Her body stiffened and her head came up. “I think you forget to whom you speak, Mr. Hamilton!”
There were white lines round his mouth forced by the pressure of his feeling, and the effort of self-control. When he spoke his voice shook. “I never forget who you are, madame. Never from the day we met have I forgotten most exactly who and what you are, as God is my judge.”
“If you have accomplished all you came to do,” she said very quietly, very levelly, “then I think it would be better if you were to leave. I wish you good afternoon.”
He inclined his head, first to Amethyst, then to Charlotte. “Good afternoon, ma’am; Miss Ellison.” And he turned sharply and marched out, pulling the door behind him with a bang.
For an instant Charlotte considered pretending nothing had happened, but even as the idea crossed her mind she knew it was ridiculous. Before the interruption she and Amethyst had been talking together as friends; there had been a thread of understanding that would make such a charade impossible. It would be a deliberate rebuff, like walking away.
The seconds ticked by, and Amethyst did not move. Charlotte waited until the silence was oppressive, then she leaned across, poured the dregs of Amethyst’s tea into the slop basin and filled her cup again from the pot. She stood and went to her.
“You had better have this,” she said gently. “It is obviously a distressing relationship. It would be pointless of me to offer my help—there is probably nothing anyone can do—but please accept my sympathy. I too have relatives I find exceedingly trying.” She was thinking of Grandmama, which was hardly the same, but when she had been young and living at home, it was difficult enough.
Amethy
st regained control of herself and accepted the tea, sipping it in silence for some moments.
“Thank you,” she said at last. “You are most considerate. I apologize for subjecting you to such an embarrassing confrontation. I had no idea it would be so—so awkward.” But further than that she said nothing, offering no explanation.
Charlotte did not expect one. It seemed that Barclay Hamilton had so violently resented her marrying his father that even after all these years he had not forgiven her. Perhaps it was a form of jealousy, perhaps a devotion to his mother which would not permit him to let anyone take her place. Poor Amethyst; the ghost of the first Lady Hamilton must have stalked her all her married life. At that moment Charlotte conceived a fierce dislike of Barclay Hamilton, in spite of all she saw in his face that she might otherwise have found peculiarly pleasing.

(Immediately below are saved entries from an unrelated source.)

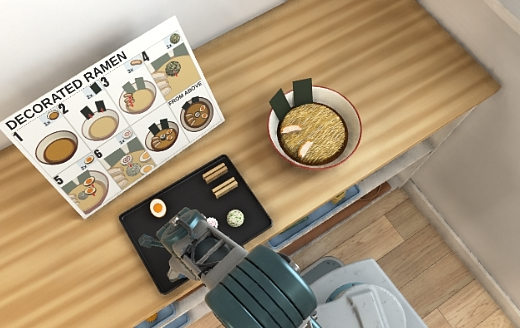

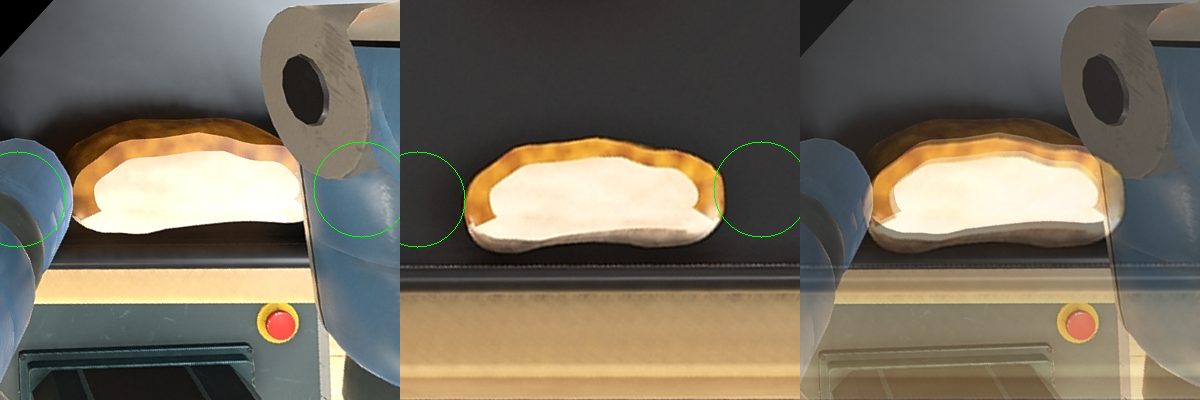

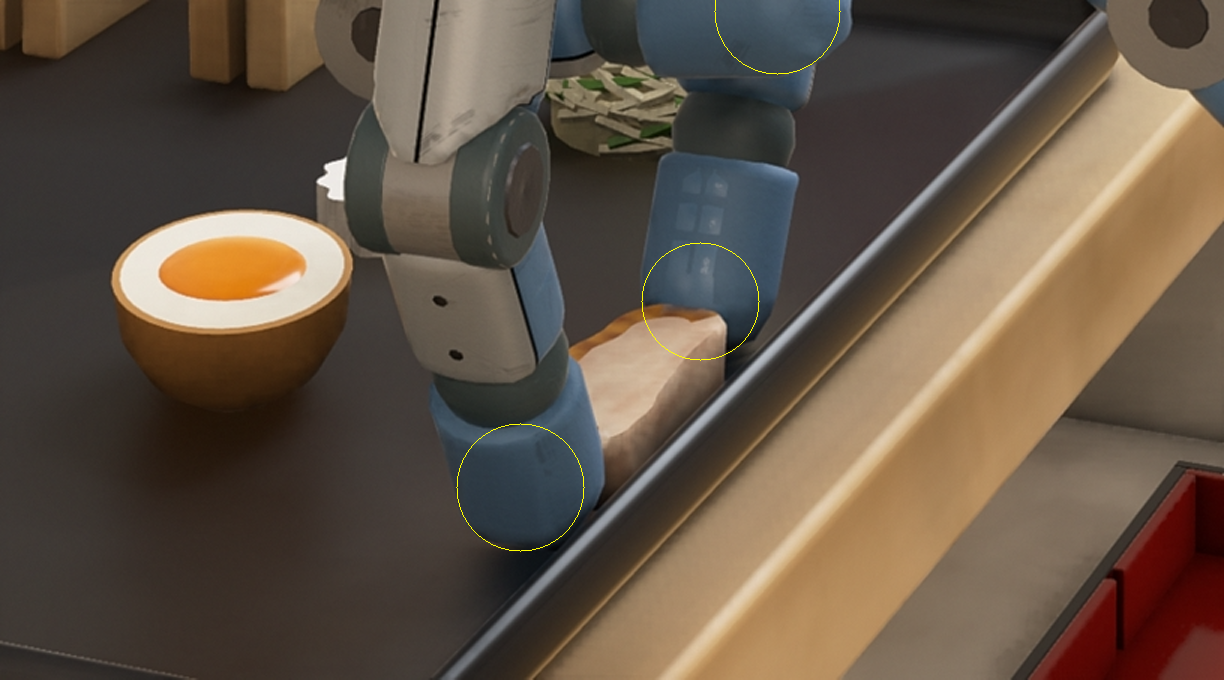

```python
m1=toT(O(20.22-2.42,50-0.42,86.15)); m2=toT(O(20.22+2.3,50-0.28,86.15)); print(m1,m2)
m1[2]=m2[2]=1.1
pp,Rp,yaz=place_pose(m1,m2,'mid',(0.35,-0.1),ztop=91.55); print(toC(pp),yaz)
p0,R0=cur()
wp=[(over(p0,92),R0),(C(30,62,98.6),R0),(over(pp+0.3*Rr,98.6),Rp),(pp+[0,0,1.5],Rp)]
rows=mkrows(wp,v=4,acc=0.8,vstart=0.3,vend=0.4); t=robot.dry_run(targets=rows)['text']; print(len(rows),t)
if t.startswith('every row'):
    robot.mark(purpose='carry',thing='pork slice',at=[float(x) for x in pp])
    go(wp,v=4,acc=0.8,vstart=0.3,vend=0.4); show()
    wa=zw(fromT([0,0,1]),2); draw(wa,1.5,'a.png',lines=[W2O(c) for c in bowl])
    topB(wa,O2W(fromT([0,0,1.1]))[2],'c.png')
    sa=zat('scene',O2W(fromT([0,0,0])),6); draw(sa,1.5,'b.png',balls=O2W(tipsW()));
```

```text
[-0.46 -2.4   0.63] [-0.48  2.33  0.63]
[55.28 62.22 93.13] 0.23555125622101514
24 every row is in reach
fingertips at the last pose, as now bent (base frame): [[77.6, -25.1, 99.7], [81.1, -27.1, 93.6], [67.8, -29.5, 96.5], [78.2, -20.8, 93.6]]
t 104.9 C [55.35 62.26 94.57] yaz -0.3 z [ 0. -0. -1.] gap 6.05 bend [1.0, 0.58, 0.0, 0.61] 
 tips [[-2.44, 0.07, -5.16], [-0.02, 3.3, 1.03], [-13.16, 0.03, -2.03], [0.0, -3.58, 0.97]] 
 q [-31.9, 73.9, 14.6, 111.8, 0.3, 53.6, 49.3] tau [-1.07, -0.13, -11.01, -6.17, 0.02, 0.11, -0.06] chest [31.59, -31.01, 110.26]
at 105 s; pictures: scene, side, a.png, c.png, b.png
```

She was about to help herself to another cake when the parlormaid returned and announced Sir Garnet Royce. He followed her so closely it was impossible for Amethyst to deny that she would see him, and from the calm certainty in his eyes he apparently took it for granted that he was welcome. His brows rose when he saw Charlotte, but it did not disconcert him.
“Good afternoon, Amethyst; good afternoon!”
“Miss Charlotte Ellison,” Amethyst supplied. “She has been good enough to come in person to express her sympathy.”
“Most kind.” Garnet nodded briefly. “Most kind.” He had acquitted courtesy, and he ignored her now as he would have a butler or a governess. “Now Amethyst, I have completed the arrangements for a memorial service. I made a list of people it would be suitable to invite, and those who would be offended if they were not included. You can read it, of course, but I am sure you will agree.” He did not make any move to pull it out of his pocket. “And I have chosen an order of prayer, and several hymns. I asked Canon Burridge if he would conduct. I am sure he is the most appropriate.”